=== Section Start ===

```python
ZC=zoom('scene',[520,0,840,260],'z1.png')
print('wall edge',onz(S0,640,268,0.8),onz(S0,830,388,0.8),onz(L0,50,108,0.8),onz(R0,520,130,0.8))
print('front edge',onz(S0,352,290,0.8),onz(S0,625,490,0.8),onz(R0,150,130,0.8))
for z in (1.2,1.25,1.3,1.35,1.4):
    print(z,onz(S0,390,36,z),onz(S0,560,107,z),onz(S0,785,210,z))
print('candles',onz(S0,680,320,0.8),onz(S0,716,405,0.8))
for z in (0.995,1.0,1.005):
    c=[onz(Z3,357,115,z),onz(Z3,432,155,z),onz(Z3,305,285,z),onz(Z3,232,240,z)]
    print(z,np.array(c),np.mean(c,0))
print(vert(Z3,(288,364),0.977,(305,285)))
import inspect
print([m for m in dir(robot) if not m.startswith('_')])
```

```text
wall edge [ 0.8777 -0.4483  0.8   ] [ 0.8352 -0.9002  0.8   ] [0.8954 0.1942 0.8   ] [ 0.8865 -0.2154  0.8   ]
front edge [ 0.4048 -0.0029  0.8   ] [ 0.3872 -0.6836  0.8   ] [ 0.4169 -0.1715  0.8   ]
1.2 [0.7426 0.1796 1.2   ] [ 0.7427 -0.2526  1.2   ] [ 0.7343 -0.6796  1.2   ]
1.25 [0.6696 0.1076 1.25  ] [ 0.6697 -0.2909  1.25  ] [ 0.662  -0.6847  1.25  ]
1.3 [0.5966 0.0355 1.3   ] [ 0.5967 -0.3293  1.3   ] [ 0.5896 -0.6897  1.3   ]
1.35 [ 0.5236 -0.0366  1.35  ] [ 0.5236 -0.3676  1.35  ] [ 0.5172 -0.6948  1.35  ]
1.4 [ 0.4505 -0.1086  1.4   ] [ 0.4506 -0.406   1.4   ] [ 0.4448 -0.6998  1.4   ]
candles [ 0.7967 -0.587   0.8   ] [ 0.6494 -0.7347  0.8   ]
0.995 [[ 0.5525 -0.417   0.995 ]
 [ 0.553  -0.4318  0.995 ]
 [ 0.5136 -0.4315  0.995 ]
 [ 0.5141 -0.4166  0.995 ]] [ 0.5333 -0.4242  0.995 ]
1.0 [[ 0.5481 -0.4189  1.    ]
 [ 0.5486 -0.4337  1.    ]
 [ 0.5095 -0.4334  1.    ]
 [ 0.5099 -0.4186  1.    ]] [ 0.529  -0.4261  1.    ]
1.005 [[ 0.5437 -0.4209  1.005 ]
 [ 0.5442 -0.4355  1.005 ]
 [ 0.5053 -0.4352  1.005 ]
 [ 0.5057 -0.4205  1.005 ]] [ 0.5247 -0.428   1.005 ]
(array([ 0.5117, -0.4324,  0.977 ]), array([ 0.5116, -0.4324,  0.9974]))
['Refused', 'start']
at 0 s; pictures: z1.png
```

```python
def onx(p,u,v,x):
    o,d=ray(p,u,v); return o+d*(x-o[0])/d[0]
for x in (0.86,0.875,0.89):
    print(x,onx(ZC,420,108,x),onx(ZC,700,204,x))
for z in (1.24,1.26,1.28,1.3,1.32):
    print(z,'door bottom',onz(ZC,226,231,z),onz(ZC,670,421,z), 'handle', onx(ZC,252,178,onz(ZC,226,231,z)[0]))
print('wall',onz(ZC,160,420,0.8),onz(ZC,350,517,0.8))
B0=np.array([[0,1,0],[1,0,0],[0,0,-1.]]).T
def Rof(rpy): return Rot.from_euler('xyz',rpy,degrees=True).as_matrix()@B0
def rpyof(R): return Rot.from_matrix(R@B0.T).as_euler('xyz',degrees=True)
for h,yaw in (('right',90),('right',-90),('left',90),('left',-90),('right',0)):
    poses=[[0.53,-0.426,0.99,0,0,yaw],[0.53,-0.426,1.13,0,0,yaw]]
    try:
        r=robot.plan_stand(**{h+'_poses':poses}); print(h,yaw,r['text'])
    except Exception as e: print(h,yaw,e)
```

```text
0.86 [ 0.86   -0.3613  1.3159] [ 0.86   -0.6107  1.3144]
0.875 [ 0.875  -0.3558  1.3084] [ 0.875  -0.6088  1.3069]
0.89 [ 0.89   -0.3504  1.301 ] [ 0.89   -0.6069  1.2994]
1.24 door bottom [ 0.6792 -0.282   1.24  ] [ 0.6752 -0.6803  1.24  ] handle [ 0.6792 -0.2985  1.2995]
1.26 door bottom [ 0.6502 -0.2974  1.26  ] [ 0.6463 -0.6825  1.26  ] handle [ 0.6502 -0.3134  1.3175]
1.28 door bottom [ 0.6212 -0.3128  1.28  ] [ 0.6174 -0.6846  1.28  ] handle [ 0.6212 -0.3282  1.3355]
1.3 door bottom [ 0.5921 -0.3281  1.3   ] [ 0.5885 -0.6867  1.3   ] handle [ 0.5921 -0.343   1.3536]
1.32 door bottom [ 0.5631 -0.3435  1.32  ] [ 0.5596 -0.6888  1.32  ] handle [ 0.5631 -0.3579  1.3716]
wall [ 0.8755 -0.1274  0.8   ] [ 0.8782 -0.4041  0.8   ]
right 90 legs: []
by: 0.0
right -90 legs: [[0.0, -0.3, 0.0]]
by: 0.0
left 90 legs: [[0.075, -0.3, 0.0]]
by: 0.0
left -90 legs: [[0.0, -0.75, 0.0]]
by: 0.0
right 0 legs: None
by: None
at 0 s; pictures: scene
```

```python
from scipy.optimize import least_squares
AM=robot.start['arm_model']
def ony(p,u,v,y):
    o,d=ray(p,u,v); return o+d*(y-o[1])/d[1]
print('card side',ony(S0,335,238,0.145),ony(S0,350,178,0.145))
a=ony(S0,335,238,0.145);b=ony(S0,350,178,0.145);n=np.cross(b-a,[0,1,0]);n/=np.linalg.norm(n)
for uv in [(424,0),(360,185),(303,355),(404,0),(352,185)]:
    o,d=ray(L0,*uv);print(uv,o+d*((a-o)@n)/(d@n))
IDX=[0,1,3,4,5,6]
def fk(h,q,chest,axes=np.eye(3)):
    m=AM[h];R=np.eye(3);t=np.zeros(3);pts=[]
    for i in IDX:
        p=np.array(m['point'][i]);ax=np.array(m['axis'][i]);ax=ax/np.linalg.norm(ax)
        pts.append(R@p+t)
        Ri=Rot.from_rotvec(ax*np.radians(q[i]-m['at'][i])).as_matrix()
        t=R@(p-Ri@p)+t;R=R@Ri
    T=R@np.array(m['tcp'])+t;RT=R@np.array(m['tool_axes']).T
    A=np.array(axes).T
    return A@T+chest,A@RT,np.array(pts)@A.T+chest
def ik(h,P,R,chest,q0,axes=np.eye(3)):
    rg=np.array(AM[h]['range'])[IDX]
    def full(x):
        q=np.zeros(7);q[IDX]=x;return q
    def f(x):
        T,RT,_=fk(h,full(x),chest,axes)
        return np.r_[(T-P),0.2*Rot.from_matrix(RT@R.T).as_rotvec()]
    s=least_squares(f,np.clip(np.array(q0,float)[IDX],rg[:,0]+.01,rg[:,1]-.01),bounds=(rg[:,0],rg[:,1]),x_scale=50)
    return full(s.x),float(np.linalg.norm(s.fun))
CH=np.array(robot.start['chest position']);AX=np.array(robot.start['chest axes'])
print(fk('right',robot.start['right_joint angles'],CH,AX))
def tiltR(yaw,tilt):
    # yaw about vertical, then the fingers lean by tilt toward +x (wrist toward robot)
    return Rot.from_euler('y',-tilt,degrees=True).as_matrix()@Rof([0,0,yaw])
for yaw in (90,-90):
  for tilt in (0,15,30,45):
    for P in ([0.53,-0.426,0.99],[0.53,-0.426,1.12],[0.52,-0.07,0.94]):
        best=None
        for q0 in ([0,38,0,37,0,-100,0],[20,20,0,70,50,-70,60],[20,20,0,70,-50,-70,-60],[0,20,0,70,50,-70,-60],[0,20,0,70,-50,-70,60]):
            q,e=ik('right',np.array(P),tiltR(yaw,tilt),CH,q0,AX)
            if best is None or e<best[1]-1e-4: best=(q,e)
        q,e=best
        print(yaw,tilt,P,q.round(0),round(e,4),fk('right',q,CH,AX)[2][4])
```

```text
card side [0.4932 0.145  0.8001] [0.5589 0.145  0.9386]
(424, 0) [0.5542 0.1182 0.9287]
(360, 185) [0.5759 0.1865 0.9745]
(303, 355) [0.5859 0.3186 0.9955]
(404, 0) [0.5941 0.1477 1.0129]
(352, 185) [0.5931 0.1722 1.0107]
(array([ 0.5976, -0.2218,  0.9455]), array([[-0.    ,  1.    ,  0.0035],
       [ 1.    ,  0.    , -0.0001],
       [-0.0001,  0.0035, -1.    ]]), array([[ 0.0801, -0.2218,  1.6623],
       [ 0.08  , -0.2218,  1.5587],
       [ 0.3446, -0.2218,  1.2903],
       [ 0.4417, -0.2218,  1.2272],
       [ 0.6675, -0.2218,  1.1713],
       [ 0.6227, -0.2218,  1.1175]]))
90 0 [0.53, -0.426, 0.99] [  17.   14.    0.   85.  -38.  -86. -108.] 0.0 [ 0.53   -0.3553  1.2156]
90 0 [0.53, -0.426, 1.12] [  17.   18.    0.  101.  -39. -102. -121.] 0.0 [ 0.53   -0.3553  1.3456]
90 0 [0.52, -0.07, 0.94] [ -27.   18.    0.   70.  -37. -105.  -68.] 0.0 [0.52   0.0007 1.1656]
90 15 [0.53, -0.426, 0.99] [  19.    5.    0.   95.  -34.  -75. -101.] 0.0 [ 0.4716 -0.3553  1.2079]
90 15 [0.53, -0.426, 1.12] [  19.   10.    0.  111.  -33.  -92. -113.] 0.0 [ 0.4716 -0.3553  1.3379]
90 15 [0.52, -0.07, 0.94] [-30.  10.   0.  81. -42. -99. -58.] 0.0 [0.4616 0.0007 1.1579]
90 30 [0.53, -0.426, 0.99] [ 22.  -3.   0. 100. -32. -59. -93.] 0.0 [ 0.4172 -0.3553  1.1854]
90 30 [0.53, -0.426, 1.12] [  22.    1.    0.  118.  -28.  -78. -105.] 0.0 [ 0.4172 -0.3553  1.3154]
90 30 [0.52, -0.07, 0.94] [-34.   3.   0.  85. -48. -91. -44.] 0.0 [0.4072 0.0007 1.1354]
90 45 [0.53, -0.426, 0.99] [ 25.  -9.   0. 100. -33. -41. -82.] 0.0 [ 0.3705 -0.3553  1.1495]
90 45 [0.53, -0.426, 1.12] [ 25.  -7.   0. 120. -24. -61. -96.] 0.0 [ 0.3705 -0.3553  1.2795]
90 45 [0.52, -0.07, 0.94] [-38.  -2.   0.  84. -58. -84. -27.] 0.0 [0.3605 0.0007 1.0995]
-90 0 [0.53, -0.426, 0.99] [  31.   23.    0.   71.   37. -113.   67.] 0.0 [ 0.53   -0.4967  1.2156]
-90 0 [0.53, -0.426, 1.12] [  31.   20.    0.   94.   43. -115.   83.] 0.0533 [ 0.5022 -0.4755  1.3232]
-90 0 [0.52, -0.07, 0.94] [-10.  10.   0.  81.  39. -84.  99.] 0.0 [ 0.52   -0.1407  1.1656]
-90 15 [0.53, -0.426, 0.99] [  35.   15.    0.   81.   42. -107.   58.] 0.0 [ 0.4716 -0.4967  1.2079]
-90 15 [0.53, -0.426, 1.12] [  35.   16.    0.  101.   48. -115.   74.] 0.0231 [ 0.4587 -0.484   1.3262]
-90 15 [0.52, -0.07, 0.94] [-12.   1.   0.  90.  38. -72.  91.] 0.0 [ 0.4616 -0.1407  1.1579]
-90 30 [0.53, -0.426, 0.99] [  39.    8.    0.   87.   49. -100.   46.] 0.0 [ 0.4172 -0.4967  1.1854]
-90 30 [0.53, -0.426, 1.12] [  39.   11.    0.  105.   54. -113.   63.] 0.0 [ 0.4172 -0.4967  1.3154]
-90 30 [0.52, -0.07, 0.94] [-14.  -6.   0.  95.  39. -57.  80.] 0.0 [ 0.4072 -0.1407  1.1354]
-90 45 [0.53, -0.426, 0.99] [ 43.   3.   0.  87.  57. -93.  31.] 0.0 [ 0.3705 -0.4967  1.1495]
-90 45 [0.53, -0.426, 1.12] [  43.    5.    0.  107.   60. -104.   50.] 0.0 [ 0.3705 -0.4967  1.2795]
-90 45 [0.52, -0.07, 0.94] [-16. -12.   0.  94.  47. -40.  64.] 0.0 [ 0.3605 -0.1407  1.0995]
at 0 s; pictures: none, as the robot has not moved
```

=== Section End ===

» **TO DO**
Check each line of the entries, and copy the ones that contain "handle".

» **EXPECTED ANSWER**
    print(z,'door bottom',onz(ZC,226,231,z),onz(ZC,670,421,z), 'handle', onx(ZC,252,178,onz(ZC,226,231,z)[0]))
1.24 door bottom [ 0.6792 -0.282   1.24  ] [ 0.6752 -0.6803  1.24  ] handle [ 0.6792 -0.2985  1.2995]
1.26 door bottom [ 0.6502 -0.2974  1.26  ] [ 0.6463 -0.6825  1.26  ] handle [ 0.6502 -0.3134  1.3175]
1.28 door bottom [ 0.6212 -0.3128  1.28  ] [ 0.6174 -0.6846  1.28  ] handle [ 0.6212 -0.3282  1.3355]
1.3 door bottom [ 0.5921 -0.3281  1.3   ] [ 0.5885 -0.6867  1.3   ] handle [ 0.5921 -0.343   1.3536]
1.32 door bottom [ 0.5631 -0.3435  1.32  ] [ 0.5596 -0.6888  1.32  ] handle [ 0.5631 -0.3579  1.3716]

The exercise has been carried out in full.